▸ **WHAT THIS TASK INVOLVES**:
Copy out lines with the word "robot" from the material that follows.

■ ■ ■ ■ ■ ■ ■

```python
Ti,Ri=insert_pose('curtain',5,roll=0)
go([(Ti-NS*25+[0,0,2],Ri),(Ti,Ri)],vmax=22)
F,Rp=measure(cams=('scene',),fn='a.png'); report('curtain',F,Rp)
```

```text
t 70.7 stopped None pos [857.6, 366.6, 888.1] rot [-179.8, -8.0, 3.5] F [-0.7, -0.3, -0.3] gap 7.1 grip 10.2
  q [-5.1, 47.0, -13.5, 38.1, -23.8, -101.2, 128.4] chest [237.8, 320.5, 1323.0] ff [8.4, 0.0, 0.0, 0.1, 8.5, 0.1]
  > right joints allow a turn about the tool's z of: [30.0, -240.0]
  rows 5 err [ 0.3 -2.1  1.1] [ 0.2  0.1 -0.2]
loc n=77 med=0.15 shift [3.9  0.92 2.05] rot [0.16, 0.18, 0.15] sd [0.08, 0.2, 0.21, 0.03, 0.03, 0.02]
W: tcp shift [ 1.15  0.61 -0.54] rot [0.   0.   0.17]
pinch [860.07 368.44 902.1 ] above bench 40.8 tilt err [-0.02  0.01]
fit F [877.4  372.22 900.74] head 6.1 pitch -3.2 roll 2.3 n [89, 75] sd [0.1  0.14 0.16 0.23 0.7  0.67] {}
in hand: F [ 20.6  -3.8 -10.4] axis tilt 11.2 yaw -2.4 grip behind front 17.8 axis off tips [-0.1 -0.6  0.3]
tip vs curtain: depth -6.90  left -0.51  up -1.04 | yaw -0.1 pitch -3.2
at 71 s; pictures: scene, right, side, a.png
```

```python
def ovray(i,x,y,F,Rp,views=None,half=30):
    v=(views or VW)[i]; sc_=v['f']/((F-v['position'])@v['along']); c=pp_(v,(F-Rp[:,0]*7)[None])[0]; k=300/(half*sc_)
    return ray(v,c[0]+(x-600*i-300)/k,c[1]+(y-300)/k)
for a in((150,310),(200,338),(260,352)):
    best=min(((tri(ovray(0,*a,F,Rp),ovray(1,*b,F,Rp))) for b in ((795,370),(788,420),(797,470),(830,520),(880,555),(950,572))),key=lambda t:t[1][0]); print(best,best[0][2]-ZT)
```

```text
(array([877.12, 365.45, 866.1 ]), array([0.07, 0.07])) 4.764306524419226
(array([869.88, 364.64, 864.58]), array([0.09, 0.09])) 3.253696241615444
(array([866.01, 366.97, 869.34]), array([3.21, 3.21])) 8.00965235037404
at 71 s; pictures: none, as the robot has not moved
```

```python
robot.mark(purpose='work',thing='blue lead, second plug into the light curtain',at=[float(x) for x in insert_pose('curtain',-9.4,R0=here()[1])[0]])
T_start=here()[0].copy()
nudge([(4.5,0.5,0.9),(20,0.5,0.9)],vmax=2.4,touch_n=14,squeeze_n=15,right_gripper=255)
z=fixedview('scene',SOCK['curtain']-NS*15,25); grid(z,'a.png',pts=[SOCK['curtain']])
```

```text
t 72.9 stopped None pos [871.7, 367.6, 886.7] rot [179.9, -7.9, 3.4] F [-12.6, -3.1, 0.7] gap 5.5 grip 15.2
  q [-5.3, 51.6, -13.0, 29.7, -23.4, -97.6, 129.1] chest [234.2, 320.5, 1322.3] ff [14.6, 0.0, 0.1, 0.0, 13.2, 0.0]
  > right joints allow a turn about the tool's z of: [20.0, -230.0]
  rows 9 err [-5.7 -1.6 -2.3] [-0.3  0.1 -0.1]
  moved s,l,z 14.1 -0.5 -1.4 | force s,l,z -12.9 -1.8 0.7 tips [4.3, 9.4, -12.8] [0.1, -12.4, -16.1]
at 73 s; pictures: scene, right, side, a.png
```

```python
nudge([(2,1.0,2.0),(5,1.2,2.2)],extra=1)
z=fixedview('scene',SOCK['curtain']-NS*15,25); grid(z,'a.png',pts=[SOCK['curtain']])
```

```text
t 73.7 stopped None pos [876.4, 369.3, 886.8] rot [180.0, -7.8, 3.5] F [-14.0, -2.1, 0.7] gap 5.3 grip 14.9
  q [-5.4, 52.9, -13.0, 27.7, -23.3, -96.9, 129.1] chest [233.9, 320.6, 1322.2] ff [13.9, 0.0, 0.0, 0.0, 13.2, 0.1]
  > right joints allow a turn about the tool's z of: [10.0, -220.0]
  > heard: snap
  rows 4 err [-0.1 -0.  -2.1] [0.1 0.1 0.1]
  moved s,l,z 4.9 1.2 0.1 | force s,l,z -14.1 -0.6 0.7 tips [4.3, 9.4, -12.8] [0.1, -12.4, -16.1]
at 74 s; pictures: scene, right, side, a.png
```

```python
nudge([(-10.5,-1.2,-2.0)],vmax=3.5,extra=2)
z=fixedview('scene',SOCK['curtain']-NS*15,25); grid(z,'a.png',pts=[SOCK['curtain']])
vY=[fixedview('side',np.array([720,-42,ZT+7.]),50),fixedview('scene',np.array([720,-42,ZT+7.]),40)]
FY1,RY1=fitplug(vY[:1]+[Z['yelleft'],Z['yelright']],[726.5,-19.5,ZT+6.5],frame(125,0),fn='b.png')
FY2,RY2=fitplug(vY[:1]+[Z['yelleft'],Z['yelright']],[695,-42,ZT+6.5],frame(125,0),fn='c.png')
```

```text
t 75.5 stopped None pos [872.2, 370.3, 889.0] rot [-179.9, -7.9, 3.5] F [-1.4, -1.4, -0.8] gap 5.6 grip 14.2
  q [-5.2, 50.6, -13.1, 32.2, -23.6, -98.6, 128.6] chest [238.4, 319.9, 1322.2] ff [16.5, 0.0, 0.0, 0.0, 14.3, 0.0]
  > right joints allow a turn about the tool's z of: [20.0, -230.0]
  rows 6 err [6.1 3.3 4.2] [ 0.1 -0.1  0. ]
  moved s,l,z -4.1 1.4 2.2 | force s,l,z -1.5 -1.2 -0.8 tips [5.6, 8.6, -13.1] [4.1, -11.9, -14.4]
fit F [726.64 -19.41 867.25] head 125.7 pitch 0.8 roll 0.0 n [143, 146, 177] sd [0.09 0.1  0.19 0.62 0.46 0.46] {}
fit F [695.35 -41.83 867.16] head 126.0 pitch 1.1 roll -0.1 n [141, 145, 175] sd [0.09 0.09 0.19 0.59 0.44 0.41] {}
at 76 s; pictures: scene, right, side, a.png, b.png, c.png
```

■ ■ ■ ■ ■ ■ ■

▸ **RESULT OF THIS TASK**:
at 71 s; pictures: none, as the robot has not moved
robot.mark(purpose='work',thing='blue lead, second plug into the light curtain',at=[float(x) for x in insert_pose('curtain',-9.4,R0=here()[1])[0]])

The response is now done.